One local group, the Durham Roundtable, has some good ideas about ways to fix this mess, and someone in authority needs to listen. The Roundtable wants more assistant district attorneys and courthouse support staff, the better to try felony cases more quickly. The group has also called for a more effective pre-trial screening program.

In this country, people charged with a crime are considered innocent until proven guilty. It's one of the principles on which the nation was founded. But after a suspect such as Jean Claude Rinehart has been arrested 13 times for the same crime, you would think someone at the Durham County Courthouse would have heard the duck quacking.

Letters to the editor

The Herald-Sun
Monday, May 31, 2004
Final Edition
Editorial Section
Page A8

Help the court system

I applaud Barker French, chairman of the durham roundtable, for writing about the court system in durham. We should also applaud the efforts of individuals who work in that system as well as the durham police officers who arrest -- and re-arrest -- those who break the law. Perhaps criminals continue to commit crimes because the system is so overburdened, and they think they probably will get only a slap on the wrist in court.

This situation has to change. Please write your legislators and let them know your opinion. You can find their names and addresses at www.ncgov.com

MATTHEW GARD

The roundtable's quest

The Herald-Sun
Tuesday, June 01, 2004
Final Edition
Editorial Section
Page A6

Like King Arthur's knights of legend, a group of committed citizens who call themselves the durham roundtable are hoping the rightness of their position -- that the durham court system is woefully underfunded -- will convince the mighty state to open its wallet.

But the 13-member roundtable knows that being right isn't enough, so it is encouraging the public to apply pressure through a letter-writing campaign targeting Governor Mike Easley and legislative leaders.

Roundtable members know that durham's crime problem can, at least partly, be traced to an over-extended and understaffed court system.

For example, because there aren't enough assistant district attorneys to try violent felony cases quickly, trials are often delayed and defendants are released on bond. Back on the street, they are free to commit new crimes against new victims.
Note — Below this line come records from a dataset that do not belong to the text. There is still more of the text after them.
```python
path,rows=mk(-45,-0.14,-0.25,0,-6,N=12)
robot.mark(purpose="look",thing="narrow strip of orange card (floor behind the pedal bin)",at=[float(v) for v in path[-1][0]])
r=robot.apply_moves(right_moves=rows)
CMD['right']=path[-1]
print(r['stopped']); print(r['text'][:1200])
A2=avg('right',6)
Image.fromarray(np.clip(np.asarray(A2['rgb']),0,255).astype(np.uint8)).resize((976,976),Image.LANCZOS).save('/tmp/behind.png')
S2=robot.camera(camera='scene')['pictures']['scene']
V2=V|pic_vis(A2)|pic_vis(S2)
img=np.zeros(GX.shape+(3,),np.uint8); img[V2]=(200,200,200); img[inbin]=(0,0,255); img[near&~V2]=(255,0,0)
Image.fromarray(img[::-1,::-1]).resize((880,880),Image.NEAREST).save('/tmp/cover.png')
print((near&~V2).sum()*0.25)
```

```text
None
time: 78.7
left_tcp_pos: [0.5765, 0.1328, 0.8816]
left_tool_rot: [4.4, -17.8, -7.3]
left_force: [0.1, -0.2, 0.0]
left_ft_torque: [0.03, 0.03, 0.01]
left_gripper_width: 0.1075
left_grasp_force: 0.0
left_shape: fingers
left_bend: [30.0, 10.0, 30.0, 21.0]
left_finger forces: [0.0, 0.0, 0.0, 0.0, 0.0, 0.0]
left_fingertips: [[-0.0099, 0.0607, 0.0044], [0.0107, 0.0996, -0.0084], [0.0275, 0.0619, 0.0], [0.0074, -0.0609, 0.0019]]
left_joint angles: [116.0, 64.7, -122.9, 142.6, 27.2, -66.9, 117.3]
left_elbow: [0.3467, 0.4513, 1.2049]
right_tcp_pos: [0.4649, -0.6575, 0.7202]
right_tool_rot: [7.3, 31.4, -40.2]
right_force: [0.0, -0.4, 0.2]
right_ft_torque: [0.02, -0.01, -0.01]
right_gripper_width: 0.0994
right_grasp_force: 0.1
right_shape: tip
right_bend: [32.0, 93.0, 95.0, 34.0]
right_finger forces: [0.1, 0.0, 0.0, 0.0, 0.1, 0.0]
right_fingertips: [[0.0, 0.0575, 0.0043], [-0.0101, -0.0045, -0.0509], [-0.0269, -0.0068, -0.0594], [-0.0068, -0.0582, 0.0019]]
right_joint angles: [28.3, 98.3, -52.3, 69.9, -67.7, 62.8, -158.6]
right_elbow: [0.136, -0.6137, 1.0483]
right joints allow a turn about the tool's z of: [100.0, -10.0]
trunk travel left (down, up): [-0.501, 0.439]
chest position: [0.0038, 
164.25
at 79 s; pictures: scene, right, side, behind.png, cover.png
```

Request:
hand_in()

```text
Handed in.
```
Twenty five percent of arrestees in durham are already on bond, a far higher rate than other locations. A better pre-trial screening program and speedier trials would help put more violent offenders behind bars.

The roundtable members decided durham needs six more clerks of court, four more assistant DAs, two judges, a magistrate, a court reporter and funding for family and youth courts. But given economic realities, the members scaled back their request to two more assistant DAs and two more clerks.

The roundtable deserves support for its efforts to identify and solve some of durham's knottiest problems. In addition to bringing pressure to bear on Raleigh, the group has also made simple suggestions, such as advocating for printers in police patrol cars. How can a cop with a printer make the community safer? By reducing an officers' time on paperwork and increasing his or her time on the street, and by freeing up time for clerks to catch up on their work. The group has even raised money and donated printers itself.

This is durham's roundtable, where the knights attack castles of complacency.